12.20 In view of the above discussion, it is held that
i. Depreciation @ 50% of normal depreciation @ 80% on both solar plants will be allowed in AY 2014-15.
ii. Additional depreciation @ 50% of 20% is allowed for the 1 MW Solar Plant in AY 2014-15.
iii. No additional depreciation 20% is allowed on 160MW solar plant.
iv. After allowing depreciation as directed above in AY 2014-1 5, w.d.v of the block of assets will be carried forward to AY 2015-16.
v. Depreciation will be allowed in AY 2015-16 on the w.d.v brought forward from AY 2014-15.
12.21 The AO is directed to compute and allow depreciation in AYS 2014- 15 and 2015- 16 accordingly. Ground of objection is disposed off with above directions.”
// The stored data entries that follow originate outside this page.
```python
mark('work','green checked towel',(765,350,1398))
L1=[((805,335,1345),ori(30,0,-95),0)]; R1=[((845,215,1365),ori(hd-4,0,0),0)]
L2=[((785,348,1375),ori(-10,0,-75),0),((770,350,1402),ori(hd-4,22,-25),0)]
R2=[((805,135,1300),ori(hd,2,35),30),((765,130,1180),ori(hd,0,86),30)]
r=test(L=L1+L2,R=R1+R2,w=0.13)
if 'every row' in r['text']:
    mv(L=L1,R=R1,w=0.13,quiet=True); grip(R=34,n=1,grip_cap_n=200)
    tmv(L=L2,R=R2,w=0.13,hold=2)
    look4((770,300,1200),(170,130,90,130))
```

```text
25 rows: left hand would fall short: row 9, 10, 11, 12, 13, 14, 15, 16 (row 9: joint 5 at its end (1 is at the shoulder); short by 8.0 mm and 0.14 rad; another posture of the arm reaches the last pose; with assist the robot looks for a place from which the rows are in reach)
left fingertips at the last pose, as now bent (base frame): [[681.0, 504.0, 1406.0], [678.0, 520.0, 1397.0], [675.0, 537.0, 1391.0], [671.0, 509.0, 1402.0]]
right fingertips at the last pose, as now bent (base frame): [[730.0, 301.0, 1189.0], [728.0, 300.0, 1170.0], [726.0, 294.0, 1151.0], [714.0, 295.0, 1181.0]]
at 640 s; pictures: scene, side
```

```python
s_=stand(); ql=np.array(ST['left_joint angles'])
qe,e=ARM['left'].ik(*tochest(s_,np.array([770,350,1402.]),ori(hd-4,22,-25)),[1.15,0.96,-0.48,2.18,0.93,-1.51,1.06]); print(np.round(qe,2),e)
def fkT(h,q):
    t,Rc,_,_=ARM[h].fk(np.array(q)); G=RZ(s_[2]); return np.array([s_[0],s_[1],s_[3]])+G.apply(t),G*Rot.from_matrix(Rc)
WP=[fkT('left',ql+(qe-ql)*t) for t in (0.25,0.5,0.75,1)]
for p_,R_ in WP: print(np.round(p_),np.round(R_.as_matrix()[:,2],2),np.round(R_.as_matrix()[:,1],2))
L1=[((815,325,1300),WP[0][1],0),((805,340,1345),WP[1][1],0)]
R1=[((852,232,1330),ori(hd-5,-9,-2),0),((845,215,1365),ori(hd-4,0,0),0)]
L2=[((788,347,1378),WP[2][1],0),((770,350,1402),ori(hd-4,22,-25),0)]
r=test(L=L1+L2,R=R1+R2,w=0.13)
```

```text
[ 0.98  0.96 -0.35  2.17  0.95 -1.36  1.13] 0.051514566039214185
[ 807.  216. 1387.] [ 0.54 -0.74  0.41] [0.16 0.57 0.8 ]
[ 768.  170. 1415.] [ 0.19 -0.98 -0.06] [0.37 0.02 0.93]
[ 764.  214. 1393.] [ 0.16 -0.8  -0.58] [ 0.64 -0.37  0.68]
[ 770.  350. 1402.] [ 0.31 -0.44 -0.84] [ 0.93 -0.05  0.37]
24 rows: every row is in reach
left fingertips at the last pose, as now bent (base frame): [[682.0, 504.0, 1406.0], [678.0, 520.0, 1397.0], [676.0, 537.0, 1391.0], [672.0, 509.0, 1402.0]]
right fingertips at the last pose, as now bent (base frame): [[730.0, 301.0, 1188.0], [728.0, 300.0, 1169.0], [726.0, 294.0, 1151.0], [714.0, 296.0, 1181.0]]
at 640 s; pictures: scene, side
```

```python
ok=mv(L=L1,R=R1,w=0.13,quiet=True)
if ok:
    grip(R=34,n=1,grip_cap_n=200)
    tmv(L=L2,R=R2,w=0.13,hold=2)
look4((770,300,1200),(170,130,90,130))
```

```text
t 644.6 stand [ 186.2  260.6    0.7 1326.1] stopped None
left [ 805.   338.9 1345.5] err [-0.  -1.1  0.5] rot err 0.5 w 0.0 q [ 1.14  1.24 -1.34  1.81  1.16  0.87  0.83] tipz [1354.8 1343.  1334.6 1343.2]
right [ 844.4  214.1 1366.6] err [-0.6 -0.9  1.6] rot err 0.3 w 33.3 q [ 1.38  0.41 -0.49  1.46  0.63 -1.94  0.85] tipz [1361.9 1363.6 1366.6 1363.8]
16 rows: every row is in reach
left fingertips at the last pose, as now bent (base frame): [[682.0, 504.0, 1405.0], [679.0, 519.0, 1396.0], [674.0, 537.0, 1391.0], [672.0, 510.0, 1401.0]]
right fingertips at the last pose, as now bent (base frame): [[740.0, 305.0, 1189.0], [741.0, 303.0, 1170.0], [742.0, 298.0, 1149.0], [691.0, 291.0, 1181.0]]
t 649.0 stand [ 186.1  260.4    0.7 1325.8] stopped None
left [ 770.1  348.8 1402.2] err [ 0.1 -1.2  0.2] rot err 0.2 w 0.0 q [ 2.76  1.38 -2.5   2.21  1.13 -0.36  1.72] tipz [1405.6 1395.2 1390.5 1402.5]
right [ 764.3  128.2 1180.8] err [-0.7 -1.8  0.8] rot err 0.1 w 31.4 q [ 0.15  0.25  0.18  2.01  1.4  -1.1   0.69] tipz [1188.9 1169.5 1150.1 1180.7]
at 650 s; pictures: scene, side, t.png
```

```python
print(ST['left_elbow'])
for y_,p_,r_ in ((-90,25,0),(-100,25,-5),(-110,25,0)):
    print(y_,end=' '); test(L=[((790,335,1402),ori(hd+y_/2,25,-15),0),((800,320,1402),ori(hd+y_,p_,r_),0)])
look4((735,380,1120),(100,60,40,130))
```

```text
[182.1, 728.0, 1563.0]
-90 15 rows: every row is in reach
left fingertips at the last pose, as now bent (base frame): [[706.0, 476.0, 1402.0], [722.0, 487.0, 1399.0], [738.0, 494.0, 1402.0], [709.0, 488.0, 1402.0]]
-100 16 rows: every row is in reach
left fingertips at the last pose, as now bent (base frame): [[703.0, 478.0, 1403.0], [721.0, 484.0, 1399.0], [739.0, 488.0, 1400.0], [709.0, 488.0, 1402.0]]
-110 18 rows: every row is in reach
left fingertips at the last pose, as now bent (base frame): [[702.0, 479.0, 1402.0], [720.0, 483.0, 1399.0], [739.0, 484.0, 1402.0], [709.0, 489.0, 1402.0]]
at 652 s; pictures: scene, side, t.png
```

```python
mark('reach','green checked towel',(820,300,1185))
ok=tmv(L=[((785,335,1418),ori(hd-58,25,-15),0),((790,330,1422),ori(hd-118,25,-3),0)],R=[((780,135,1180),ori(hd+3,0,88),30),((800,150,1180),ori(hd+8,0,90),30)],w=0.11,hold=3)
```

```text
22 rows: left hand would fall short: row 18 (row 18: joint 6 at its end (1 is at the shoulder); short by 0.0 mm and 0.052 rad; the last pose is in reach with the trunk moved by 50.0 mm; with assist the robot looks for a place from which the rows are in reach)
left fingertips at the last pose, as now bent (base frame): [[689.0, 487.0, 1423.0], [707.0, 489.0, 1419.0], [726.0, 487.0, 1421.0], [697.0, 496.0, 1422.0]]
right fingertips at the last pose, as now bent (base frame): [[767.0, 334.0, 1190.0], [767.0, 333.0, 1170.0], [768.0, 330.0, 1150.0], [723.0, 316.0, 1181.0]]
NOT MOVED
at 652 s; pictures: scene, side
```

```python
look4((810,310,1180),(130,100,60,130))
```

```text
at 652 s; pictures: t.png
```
9. From the above finding, it is clear that the Ld. DRP rejected the claim on the premise that the Solar Power Plant is installed at the roof top of office building for captive use for office. However, the contention of the assessee has been that office building is part of factory premise and the electricity is used for factory only. Thus, authorities below grossly erred in appreciating the facts. The Solar Power Plant in question is of 160 Mega Watt capacity and even in the wildest of imagination, it cannot be presumed that this is installed for meeting the need of office only. We therefore, are of the considered view that authority below ought to have verified the fact by making field inquiry. Considering the fact that Solar Power Plant is of very high capacity and it is stated at bar that the office building is part of factory and electricity so generated is used for factory only. The issue is restored to the file of AO for verification. If the AO finds that the office is part of factory building and electricity is generated for captive use of factory. He would allow the depreciation as per provision of law. This ground of assessee’s appeal is allowed for statistical purposes.
10. In the result, the appeal of the assessee is partly allowed for statistical purposes.
Order pronounced in the open Court on 21st July, 2023.